Minimal inhibitory concentration (MIC) of methicillin has been assayed on LB broth, medium used to obtain planktonic aggregates in 96-well microliter plate format as reported4. Bacteria were inoculated into 200 µL of liquid growth medium in the presence of different concentrations of antibiotic. Initial optical (OD) density was 0.1. Growth was assessed after incubation for a defined period of time (15 h at 37 °C) by measuring every 5 minutes the OD at 600 nm (Clariostar absorbance reader: 180 cycles of 300 s; 200 s agitation at 200 rpm before each cycle).
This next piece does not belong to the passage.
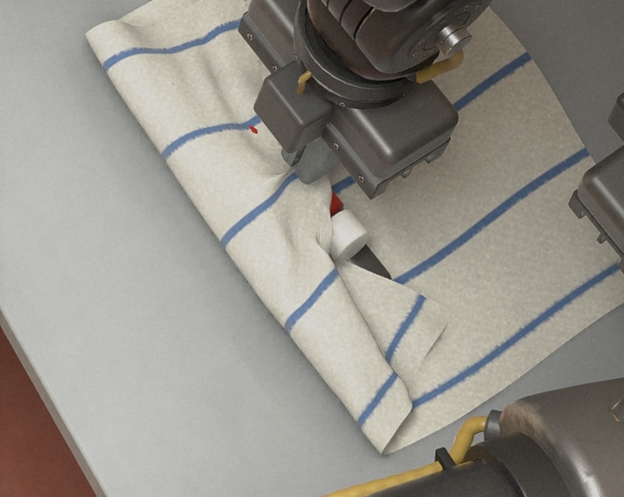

MIC corresponds to the lowest concentration of antibiotic that inhibited totally the visible growth of the bacterium, i.e. the concentration for which OD did not increase.

Evaluation of the combined effect of methicillin and trans(NO, OH)-[RuFT(Cl)(OH)NO](PF6) complex

Bacteria were treated with trans(NO, OH)-[RuFT(Cl)(OH)NO](PF6) and the solutions were irradiated. They were then grown as described above in 96-well microliter plate containing 200 μL of medium with different concentrations of methicillin. Growth was assessed for a defined period of time (15 h at 37 °C) by measuring the OD at 600 nm on the Clariostar absorbance reader.

Quantification of the bactericidal effect of irradiated solution of trans(NO, OH)-[RuFT(Cl)(OH)NO](PF6)

trans(NO, OH)-[RuFT(Cl)(OH)NO](PF6) solutions of 0.1 µM concentration were prepared in LB in tubes and then irradiated for 10 min with the Hg lamp (32 mW). Bacteria were then inoculated in these tubes. 5 µg/mL of methicillin (corresponding to the MIC in presence of irradiated trans(NO, OH)-[RuFT(Cl)(OH)NO](PF6) were added to the tubes. Suspensions of bacteria were then grown on the surface of agar plate for 24 h and counted.

Quantification of the bactericidal effect of nitrate and nitrite ions

NaNO2 and NaNO3 solutions of 0.01 µM were prepared in LB in tubes where bacteria were then inoculated. 5 µg/mL of methicillin (corresponding to the MIC in presence of irradiated trans(NO, OH)-[RuFT(Cl)(OH)NO](PF6)) were added to the tubes. Suspensions of bacteria were then grown on the surface of agar plate for 24 h and counted.